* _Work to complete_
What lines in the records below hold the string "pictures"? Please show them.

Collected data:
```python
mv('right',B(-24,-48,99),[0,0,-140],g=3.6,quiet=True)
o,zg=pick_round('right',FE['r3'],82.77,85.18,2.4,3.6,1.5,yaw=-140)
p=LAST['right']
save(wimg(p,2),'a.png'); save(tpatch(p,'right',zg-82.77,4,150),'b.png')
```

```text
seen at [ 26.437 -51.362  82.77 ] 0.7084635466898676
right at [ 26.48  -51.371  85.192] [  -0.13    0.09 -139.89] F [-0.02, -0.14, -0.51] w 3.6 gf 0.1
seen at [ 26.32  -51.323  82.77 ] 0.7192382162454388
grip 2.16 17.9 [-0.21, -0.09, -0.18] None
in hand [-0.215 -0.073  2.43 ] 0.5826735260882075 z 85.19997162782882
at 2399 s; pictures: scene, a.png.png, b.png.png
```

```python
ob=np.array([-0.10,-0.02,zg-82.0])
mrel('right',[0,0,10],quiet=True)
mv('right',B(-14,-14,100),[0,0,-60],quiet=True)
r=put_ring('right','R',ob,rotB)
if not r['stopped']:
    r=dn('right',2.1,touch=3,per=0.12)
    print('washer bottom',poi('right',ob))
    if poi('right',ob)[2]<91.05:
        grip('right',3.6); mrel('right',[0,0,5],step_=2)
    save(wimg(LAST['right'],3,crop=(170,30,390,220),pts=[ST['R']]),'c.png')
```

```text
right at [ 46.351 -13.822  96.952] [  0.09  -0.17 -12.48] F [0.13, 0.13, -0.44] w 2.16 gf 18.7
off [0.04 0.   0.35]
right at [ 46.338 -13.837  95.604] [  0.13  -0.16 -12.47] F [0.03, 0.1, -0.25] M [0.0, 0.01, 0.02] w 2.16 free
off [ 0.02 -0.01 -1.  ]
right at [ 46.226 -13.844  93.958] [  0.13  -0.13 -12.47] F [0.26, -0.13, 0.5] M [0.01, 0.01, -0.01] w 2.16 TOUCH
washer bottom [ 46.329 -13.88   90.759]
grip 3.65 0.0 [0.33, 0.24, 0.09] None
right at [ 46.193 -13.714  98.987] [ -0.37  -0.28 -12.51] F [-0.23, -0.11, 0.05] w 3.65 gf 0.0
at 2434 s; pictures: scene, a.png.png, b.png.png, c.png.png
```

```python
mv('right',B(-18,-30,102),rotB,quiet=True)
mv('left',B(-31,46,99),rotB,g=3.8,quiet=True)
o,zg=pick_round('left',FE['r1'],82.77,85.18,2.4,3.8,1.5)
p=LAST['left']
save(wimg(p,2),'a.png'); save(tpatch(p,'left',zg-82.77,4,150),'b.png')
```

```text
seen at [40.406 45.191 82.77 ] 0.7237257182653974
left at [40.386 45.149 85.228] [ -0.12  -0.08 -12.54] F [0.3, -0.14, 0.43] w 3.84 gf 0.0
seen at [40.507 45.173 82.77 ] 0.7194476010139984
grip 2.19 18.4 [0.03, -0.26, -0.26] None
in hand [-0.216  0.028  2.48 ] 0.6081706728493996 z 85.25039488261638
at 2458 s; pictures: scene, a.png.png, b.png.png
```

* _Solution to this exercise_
at 2399 s; pictures: scene, a.png.png, b.png.png
at 2434 s; pictures: scene, a.png.png, b.png.png, c.png.png
at 2458 s; pictures: scene, a.png.png, b.png.png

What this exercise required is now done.